Wage Growth and Consumer Strain
Average hourly wages experienced a 0.3% year-on-year decline in April, the first such drop in three years. This trend underscores the challenge consumers face in maintaining their standard of living amid rising prices. The financial strain has led to adjustments in spending habits, with many households prioritizing essential purchases and reducing non-essential expenditures. For instance, Grace King, a 31-year-old administrative assistant from Ames, Iowa, reported cutting her monthly clothing budget from $200 (€170) to a fraction of that. She noted, “There’s pressure basically everywhere from the groceries that I buy to the gas to fill up the tank. I’ve severely cut back on my frill spending.”
Historical Context and Fed’s Dilemma
Inflation had been gradually declining since peaking at 9.1% year-on-year in June 2022, a result of supply chain bottlenecks post-COVID-19 lockdowns and the energy price shock following Russia’s invasion of Ukraine. However, the recent escalation in the Iran war has disrupted this trend. On 28 February 2026, the U.S. and Israel launched attacks on Iran, prompting Tehran to retaliate by targeting the Gulf of Hormuz. This strategic chokepoint, through which a fifth of the world’s oil and liquefied natural gas (LNG) flows, became a focal point of the conflict. The resulting disruption caused energy prices to skyrocket, reigniting inflationary concerns.
Fed’s Strategic Pause and Policy Uncertainty
The U.S. Federal Reserve, which had anticipated rate cuts in 2026, has adopted a more cautious stance. Policymakers are monitoring the conflict’s duration and its potential to trigger broader inflationary pressures. With energy prices remaining elevated, the central bank is hesitant to commit to rate reductions, fearing a resurgence in inflation. This uncertainty has led to speculation about the future of monetary policy, particularly as Kevin Warsh, the president’s preferred successor to Jerome Powell, faces Senate confirmation.
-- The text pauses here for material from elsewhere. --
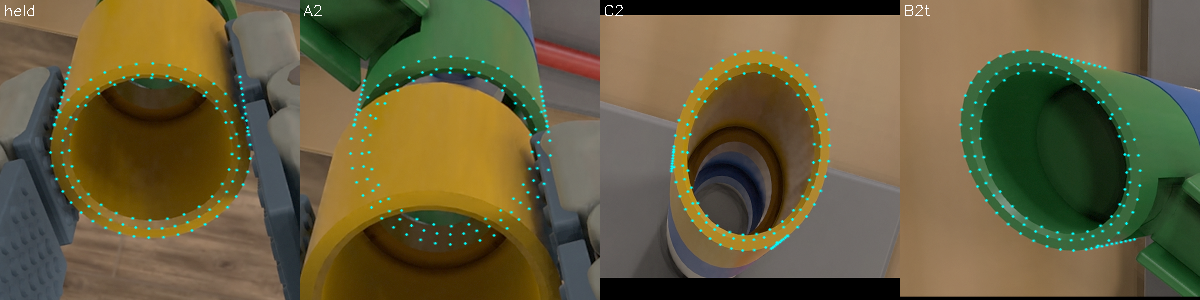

His approach could influence whether the Fed prioritizes rate cuts to stimulate growth or maintains a tighter stance to control inflation.
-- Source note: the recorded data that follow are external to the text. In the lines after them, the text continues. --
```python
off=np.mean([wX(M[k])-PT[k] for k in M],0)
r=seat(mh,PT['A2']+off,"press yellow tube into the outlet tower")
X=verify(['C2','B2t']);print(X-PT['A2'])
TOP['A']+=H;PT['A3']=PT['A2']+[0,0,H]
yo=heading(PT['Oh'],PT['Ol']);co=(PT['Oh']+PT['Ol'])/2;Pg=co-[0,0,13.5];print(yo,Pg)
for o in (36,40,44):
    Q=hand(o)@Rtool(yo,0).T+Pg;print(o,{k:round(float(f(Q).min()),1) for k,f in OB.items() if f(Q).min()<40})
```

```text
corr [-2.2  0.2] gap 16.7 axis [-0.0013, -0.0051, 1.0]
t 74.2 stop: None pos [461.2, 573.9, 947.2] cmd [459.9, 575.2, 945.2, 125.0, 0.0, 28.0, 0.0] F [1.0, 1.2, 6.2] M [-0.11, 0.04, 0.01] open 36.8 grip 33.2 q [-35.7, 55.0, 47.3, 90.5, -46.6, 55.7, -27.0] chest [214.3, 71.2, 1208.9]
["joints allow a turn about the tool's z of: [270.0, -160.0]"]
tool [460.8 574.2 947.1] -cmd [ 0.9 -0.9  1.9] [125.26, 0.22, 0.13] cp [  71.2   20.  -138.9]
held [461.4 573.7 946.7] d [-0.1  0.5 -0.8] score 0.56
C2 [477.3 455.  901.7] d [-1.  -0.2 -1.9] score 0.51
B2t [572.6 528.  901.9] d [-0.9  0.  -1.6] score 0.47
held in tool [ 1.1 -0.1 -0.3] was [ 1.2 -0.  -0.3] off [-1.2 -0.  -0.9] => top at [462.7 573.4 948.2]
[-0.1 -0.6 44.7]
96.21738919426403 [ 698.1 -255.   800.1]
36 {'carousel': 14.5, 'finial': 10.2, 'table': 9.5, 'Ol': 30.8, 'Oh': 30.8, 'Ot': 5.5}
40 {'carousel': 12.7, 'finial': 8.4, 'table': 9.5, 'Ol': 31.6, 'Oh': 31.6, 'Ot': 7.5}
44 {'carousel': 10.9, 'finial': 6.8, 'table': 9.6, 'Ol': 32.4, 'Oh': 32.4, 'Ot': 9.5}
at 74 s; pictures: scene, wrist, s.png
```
Industry Impacts and Economic Outlook
The repercussions of the Iran war extend beyond consumer prices, affecting businesses and industries. Whirlpool, a major manufacturer of KitchenAid and Maytag appliances, recently disclosed a nearly 10% revenue decline in its latest quarter. The company attributed this drop to a “recession-level industry decline” caused by the conflict, which has dampened consumer confidence and purchasing power. Such effects highlight the interconnectedness of global events and domestic economic performance. As energy costs remain a dominant factor, businesses may face prolonged challenges in maintaining profitability, further complicating the economic recovery.
Market Reactions and Long-Term Implications
Market analysts are closely tracking the situation, with energy prices remaining a critical variable in inflation forecasts. The spike in petrol costs has not only affected transportation expenses but also influenced consumer behavior, reducing spending on other goods. This dynamic suggests that the inflationary pressures from the Iran war could persist for months, depending on the conflict’s resolution. Additionally, the potential for a broader inflationary outbreak remains a concern, as higher energy prices may spill over into other sectors. The Fed’s decision to delay rate cuts introduces a period of uncertainty, with policymakers balancing the need to stimulate economic activity against the risk of exacerbating inflation.